Golse N, Lewin M, Rode A, Sebagh M, Mabrut J-Y
Centre hépato-biliaire, hôpital Paul-Brousse, université Paris-Sud, Villejuif, France.
Service de radiologie, hôpital Paul-Brousse, université Paris-Sud, Villejuif, France.
J Visc Surg. 2017 Oct;154(5):345-353. doi: 10.1016/j.jviscsurg.2017.06.004. Epub 2017 Aug 24.

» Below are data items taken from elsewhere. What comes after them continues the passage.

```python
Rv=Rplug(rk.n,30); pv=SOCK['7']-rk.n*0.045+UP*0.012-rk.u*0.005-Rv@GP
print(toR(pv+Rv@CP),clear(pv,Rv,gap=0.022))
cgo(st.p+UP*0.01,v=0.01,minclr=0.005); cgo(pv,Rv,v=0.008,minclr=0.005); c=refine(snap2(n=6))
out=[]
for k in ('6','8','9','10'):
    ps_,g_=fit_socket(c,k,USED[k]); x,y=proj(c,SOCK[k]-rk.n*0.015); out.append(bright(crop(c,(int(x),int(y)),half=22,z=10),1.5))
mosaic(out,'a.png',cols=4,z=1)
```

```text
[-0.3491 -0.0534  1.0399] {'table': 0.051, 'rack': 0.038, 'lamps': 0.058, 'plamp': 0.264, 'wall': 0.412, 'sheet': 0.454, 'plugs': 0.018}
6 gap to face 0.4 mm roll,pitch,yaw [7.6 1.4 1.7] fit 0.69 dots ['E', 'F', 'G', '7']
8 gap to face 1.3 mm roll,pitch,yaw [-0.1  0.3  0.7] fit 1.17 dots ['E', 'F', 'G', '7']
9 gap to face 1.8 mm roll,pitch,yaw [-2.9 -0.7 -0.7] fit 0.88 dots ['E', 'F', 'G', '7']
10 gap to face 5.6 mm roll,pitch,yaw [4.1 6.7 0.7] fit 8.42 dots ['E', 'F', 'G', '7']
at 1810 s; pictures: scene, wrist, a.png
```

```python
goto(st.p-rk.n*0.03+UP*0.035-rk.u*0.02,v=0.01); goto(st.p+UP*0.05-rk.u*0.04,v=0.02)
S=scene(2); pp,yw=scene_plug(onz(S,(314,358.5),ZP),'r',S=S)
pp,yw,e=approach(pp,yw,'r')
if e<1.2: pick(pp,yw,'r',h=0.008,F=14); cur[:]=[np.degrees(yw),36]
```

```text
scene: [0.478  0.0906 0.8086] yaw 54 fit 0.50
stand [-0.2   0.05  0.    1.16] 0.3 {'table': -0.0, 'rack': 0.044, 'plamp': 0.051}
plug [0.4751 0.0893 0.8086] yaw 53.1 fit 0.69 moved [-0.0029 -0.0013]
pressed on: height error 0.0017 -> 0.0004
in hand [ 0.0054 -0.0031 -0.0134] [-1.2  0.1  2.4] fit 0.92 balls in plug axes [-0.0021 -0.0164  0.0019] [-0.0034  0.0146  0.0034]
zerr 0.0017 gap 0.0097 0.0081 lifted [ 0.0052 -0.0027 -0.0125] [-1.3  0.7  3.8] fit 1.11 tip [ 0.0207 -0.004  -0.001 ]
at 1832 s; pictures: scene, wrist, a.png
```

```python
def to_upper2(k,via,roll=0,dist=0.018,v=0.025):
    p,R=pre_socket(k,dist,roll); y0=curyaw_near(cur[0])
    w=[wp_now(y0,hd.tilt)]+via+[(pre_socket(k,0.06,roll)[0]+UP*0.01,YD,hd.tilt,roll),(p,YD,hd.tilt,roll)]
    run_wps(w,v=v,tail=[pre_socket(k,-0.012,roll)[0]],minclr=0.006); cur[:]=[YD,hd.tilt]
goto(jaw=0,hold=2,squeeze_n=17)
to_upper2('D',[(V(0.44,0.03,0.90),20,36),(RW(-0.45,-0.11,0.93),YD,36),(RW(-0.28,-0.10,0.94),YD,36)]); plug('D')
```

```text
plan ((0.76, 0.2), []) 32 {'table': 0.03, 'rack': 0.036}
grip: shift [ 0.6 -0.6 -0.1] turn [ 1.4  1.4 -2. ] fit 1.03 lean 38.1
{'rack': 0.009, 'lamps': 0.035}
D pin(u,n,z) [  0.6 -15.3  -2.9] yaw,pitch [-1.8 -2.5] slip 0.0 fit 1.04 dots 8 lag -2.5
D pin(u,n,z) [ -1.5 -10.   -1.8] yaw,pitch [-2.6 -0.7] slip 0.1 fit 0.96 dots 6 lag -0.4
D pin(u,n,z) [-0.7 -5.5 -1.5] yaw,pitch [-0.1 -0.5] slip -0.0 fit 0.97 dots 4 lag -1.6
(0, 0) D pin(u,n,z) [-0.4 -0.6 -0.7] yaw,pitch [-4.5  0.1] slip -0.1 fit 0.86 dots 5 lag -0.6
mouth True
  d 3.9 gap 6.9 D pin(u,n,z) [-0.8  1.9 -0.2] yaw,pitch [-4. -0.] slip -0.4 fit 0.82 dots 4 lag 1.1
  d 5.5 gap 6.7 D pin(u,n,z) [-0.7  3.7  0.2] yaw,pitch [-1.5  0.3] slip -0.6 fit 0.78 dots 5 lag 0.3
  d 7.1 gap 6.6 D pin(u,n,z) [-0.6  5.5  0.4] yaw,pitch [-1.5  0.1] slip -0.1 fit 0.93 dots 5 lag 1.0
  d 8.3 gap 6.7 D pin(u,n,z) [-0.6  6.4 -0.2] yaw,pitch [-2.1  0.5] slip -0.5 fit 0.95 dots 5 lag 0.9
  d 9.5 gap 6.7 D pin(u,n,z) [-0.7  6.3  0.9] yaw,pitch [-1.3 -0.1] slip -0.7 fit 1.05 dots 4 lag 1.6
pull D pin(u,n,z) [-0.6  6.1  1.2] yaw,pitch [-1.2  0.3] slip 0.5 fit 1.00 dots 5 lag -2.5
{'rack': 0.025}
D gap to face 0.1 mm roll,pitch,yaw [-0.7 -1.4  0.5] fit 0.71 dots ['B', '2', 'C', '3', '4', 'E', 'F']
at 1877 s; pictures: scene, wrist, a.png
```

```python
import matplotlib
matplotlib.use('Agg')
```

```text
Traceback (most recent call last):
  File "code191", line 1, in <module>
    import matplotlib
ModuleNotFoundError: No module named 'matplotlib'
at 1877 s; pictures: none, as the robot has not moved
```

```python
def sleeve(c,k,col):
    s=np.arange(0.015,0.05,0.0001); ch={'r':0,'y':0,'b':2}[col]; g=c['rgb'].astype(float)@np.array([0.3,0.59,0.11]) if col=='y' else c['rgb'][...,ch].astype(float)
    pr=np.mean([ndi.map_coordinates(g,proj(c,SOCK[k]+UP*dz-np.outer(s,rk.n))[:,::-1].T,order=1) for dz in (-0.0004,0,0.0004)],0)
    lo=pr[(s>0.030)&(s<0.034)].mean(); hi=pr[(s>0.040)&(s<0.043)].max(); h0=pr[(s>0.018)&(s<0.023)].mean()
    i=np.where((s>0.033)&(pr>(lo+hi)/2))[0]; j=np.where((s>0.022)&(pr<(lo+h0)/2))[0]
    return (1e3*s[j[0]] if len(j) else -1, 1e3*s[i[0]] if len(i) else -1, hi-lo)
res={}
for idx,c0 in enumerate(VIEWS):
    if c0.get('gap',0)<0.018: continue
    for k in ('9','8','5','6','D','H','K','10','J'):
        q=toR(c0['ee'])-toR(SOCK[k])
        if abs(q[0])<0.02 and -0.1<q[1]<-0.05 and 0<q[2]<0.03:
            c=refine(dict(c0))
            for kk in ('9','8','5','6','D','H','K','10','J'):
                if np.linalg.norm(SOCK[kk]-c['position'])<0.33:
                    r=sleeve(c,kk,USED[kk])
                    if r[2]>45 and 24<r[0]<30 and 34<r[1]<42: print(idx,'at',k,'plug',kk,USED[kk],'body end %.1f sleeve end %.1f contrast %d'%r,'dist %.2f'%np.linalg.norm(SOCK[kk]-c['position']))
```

Gallbladder (GB) adenomyomatosis (ADM) is a benign, acquired anomaly, characterized by hypertrophy of the mucosal epithelium that invaginates into the interstices of a thickened muscularis forming so-called Rokitansky-Aschoff sinuses. There are three forms of ADM: segmental, fundal and more rarely, diffuse. Etiology and pathogenesis are not well understood but chronic inflammation of the GB is a necessary precursor. Prevalence of ADM in cholecystectomy specimens is estimated between 1% and 9% with a balanced sex ratio; the incidence increases after the age of 50. ADM, although usually asymptomatic, can manifest as abdominal pain or hepatic colic, even in the absence of associated gallstones (50% to 90% of cases). ADM can also be revealed by an attack of acalculous cholecystitis. Pre-operative diagnosis is based mainly on ultrasound (US), which identifies intra-parietal pseudo-cystic images and "comet tail" artifacts. MRI with MRI cholangiography sequences is the reference examination with characteristic "pearl necklace" images. Symptomatic ADM is an indication for cholecystectomy, which results in complete disappearance of symptoms. Asymptomatic ADM is not an indication for surgery, but the radiological diagnosis must be beyond any doubt. If there is any diagnostic doubt about the possibility of GB cancer, a cholecystectomy is justified. The discovery of ADM in a cholecystectomy specimen does not require special surveillance.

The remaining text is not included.